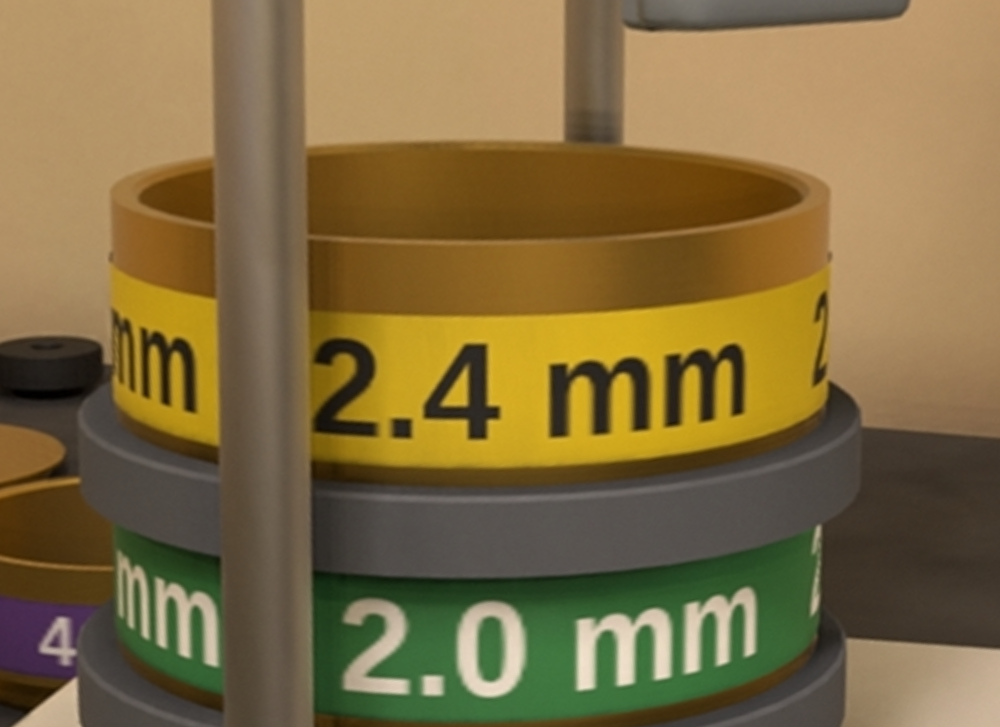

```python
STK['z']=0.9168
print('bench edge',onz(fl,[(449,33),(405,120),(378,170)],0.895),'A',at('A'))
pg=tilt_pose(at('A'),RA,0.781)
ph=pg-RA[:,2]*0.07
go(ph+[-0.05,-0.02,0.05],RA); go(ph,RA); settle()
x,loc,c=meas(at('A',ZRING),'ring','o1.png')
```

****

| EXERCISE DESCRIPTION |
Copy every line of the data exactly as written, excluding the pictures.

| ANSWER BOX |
```python
STK['z']=0.9168
print('bench edge',onz(fl,[(449,33),(405,120),(378,170)],0.895),'A',at('A'))
pg=tilt_pose(at('A'),RA,0.781)
ph=pg-RA[:,2]*0.07
go(ph+[-0.05,-0.02,0.05],RA); go(ph,RA); settle()
x,loc,c=meas(at('A',ZRING),'ring','o1.png')
```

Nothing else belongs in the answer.